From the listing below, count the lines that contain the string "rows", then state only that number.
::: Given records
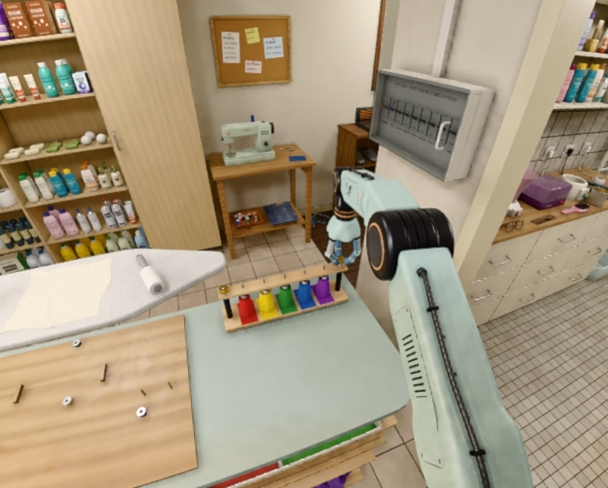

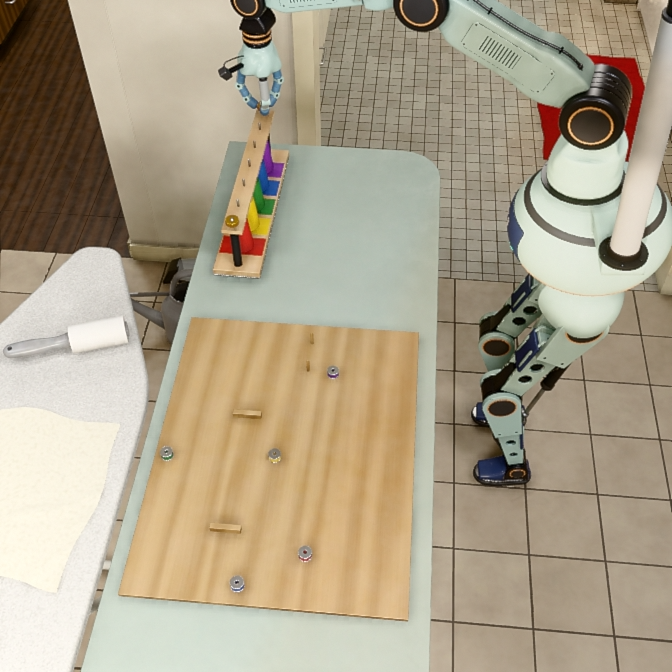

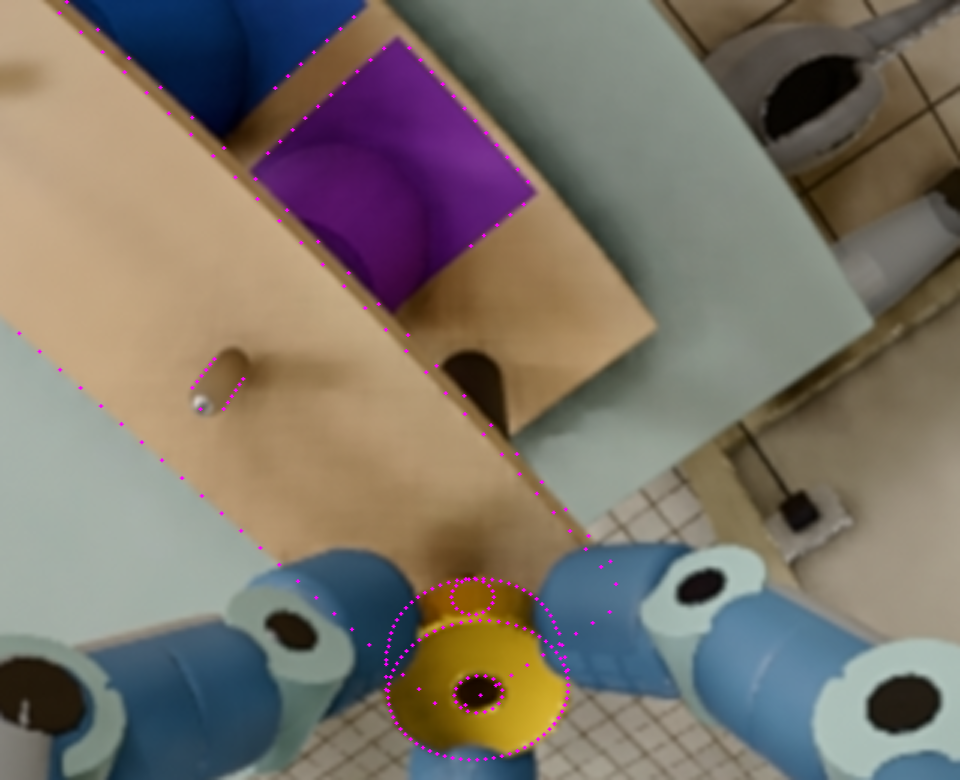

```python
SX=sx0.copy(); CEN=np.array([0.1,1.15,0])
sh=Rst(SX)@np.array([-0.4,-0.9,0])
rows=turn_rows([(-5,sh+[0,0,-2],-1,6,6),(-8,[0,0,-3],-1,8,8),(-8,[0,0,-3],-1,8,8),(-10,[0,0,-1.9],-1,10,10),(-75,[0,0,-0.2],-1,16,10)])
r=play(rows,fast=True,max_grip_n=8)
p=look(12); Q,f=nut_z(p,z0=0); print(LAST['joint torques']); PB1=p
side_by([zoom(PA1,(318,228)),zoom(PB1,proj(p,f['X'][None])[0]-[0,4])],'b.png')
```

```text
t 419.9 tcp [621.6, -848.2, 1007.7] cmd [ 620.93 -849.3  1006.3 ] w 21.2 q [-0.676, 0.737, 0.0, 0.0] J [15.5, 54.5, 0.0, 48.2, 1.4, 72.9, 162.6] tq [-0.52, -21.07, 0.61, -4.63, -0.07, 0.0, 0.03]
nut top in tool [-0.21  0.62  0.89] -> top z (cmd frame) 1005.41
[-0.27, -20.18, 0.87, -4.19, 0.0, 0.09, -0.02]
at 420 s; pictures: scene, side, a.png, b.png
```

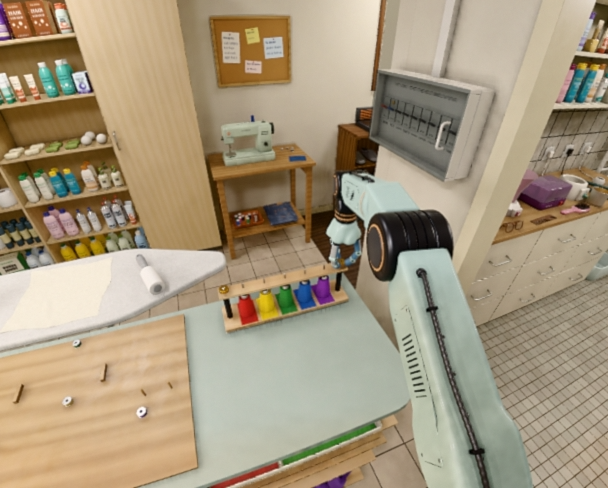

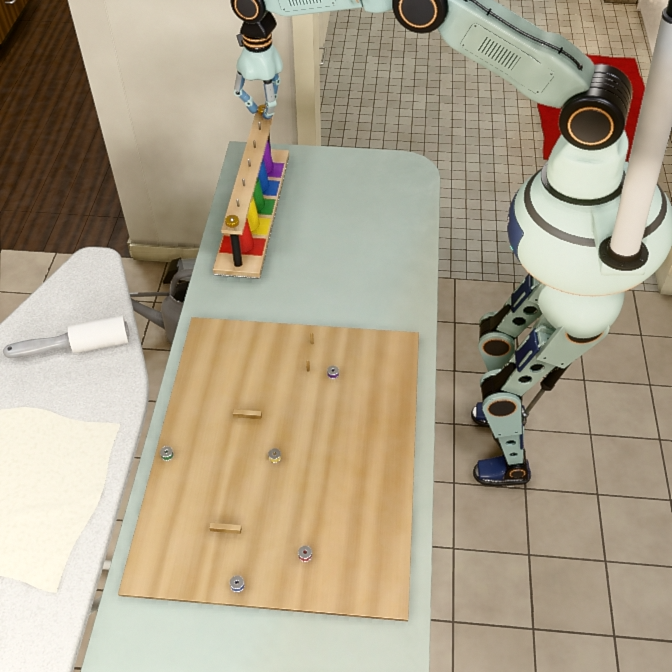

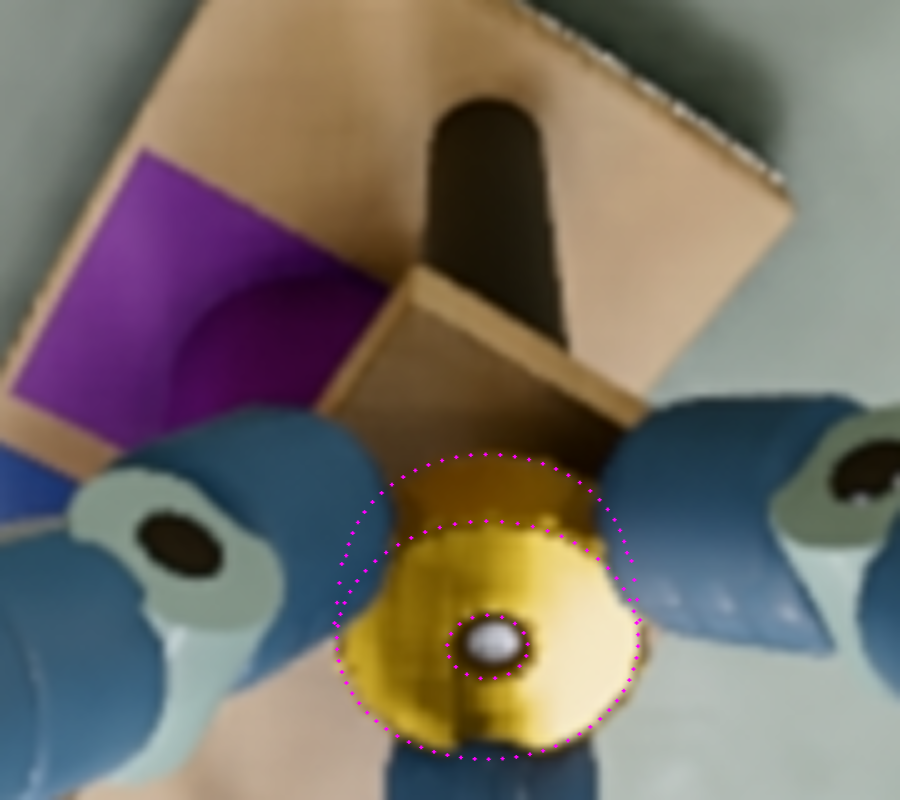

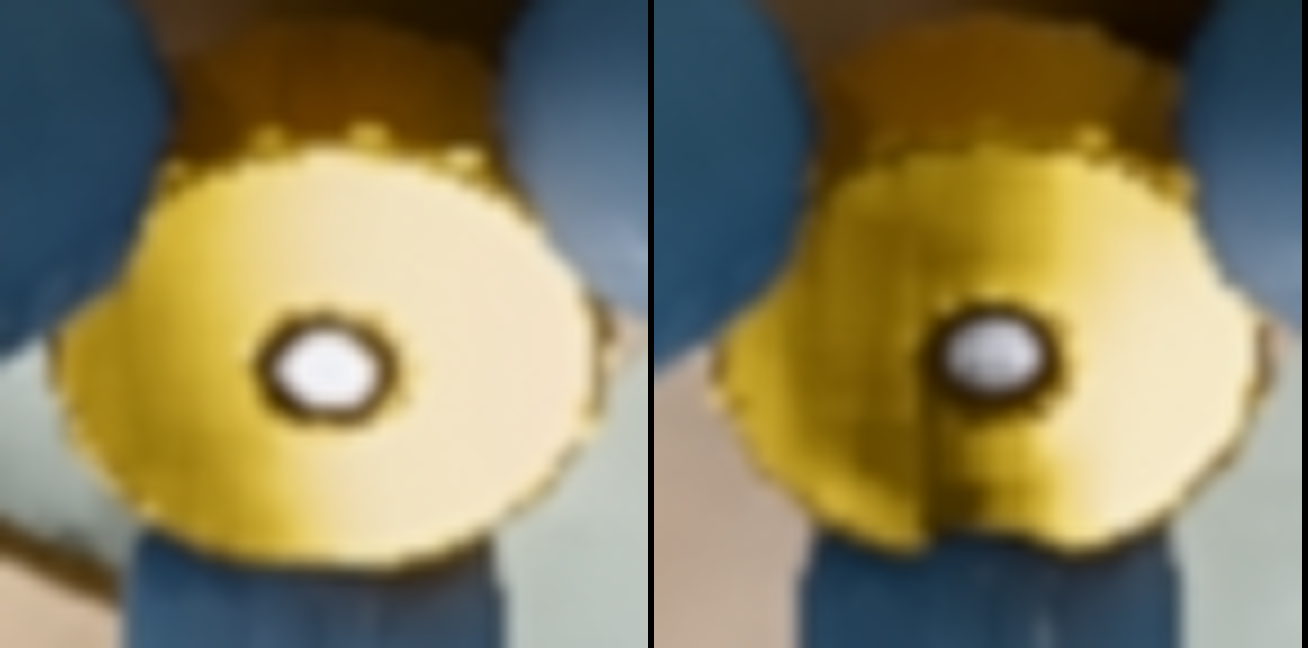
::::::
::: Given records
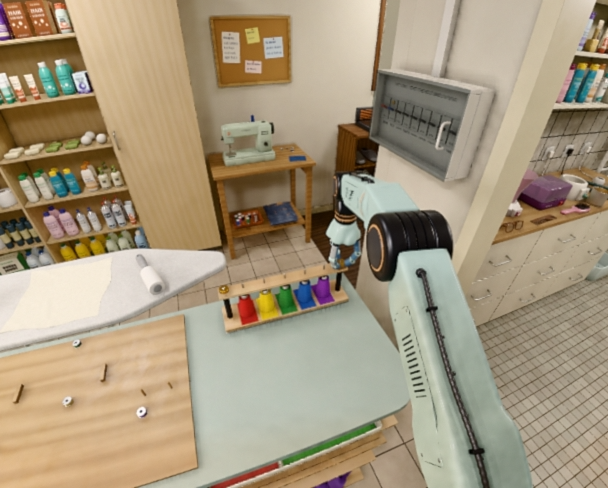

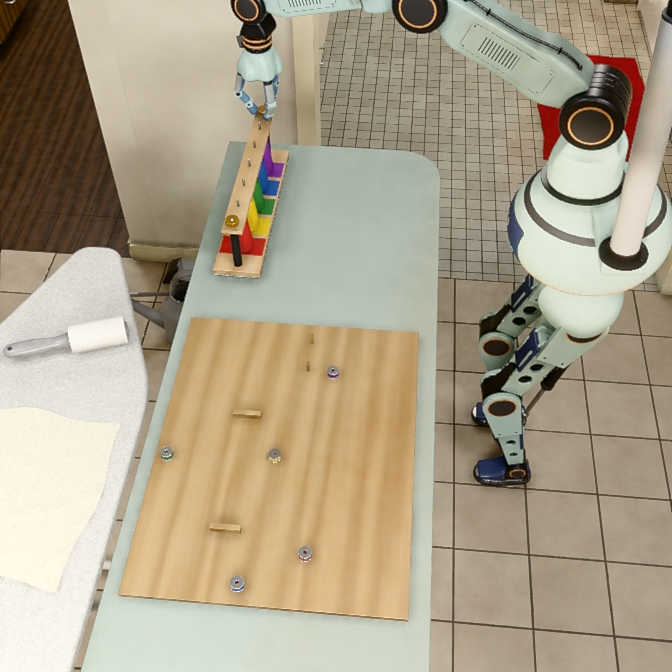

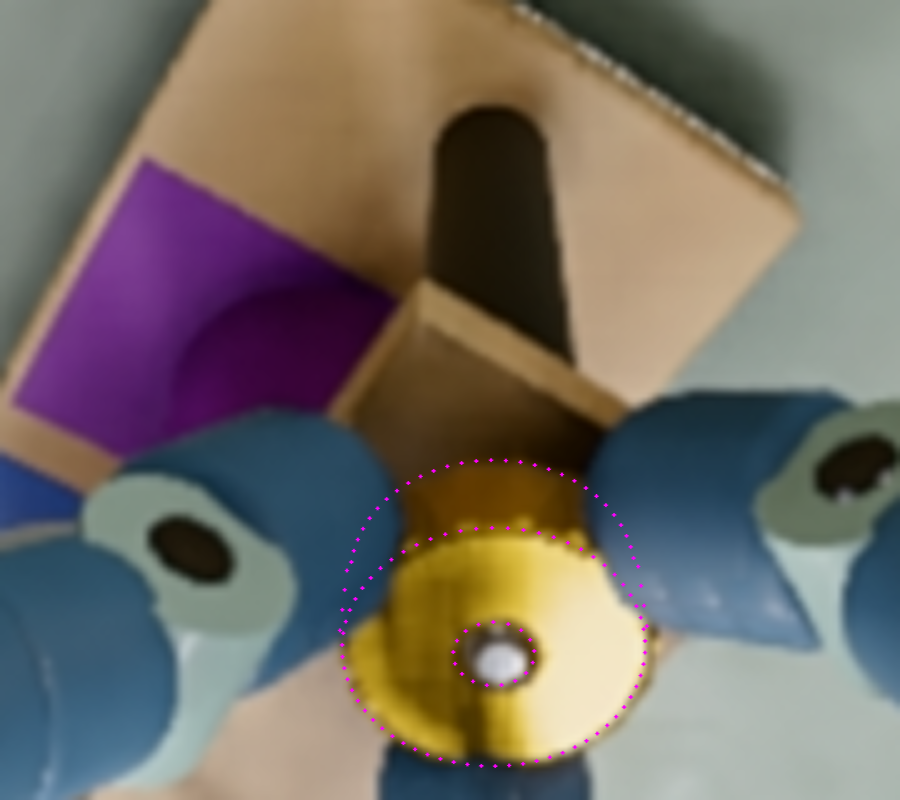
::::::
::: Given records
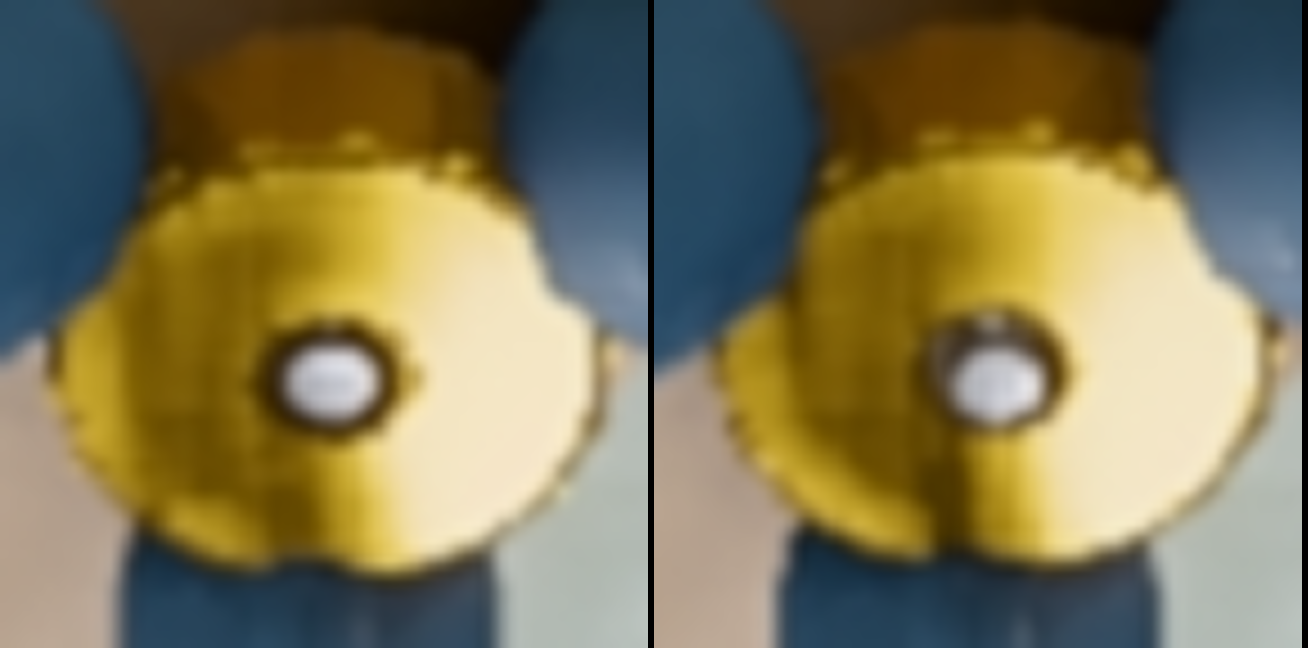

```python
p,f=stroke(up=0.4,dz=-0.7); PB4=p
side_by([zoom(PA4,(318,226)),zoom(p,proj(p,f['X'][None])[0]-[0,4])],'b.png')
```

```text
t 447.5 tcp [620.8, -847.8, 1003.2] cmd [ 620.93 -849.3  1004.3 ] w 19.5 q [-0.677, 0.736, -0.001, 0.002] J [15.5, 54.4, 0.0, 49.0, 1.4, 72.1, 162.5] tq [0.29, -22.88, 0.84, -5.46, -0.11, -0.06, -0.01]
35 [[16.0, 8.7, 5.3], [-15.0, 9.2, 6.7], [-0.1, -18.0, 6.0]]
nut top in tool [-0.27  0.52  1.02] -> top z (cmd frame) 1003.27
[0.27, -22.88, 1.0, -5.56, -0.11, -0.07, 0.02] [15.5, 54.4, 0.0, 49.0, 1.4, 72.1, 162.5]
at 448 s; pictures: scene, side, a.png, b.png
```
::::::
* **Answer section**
2